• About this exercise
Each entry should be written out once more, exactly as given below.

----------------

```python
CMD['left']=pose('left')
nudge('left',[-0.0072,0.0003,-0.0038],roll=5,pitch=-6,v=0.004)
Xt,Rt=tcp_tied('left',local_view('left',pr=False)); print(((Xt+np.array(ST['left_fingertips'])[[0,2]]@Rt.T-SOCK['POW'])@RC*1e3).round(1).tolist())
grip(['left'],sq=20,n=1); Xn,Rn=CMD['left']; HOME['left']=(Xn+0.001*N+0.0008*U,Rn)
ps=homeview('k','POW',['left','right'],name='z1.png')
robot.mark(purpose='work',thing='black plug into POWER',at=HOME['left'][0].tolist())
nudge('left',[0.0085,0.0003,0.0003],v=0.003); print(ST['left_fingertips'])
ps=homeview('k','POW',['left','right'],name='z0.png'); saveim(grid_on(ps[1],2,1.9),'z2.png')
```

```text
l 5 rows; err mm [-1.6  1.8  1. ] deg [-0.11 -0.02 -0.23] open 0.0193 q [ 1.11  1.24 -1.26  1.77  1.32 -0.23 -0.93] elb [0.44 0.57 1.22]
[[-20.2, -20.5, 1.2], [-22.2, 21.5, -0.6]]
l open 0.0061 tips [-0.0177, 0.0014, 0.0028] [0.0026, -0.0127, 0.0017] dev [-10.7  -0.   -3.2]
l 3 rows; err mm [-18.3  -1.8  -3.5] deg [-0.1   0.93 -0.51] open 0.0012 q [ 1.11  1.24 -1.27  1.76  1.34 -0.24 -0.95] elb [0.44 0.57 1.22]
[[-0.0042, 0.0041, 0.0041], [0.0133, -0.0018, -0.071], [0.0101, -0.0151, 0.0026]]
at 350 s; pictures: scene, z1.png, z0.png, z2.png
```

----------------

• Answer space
```python
CMD['left']=pose('left')
nudge('left',[-0.0072,0.0003,-0.0038],roll=5,pitch=-6,v=0.004)
Xt,Rt=tcp_tied('left',local_view('left',pr=False)); print(((Xt+np.array(ST['left_fingertips'])[[0,2]]@Rt.T-SOCK['POW'])@RC*1e3).round(1).tolist())
grip(['left'],sq=20,n=1); Xn,Rn=CMD['left']; HOME['left']=(Xn+0.001*N+0.0008*U,Rn)
ps=homeview('k','POW',['left','right'],name='z1.png')
robot.mark(purpose='work',thing='black plug into POWER',at=HOME['left'][0].tolist())
nudge('left',[0.0085,0.0003,0.0003],v=0.003); print(ST['left_fingertips'])
ps=homeview('k','POW',['left','right'],name='z0.png'); saveim(grid_on(ps[1],2,1.9),'z2.png')
```

```text
l 5 rows; err mm [-1.6  1.8  1. ] deg [-0.11 -0.02 -0.23] open 0.0193 q [ 1.11  1.24 -1.26  1.77  1.32 -0.23 -0.93] elb [0.44 0.57 1.22]
[[-20.2, -20.5, 1.2], [-22.2, 21.5, -0.6]]
l open 0.0061 tips [-0.0177, 0.0014, 0.0028] [0.0026, -0.0127, 0.0017] dev [-10.7  -0.   -3.2]
l 3 rows; err mm [-18.3  -1.8  -3.5] deg [-0.1   0.93 -0.51] open 0.0012 q [ 1.11  1.24 -1.27  1.76  1.34 -0.24 -0.95] elb [0.44 0.57 1.22]
[[-0.0042, 0.0041, 0.0041], [0.0133, -0.0018, -0.071], [0.0101, -0.0151, 0.0026]]
at 350 s; pictures: scene, z1.png, z0.png, z2.png
```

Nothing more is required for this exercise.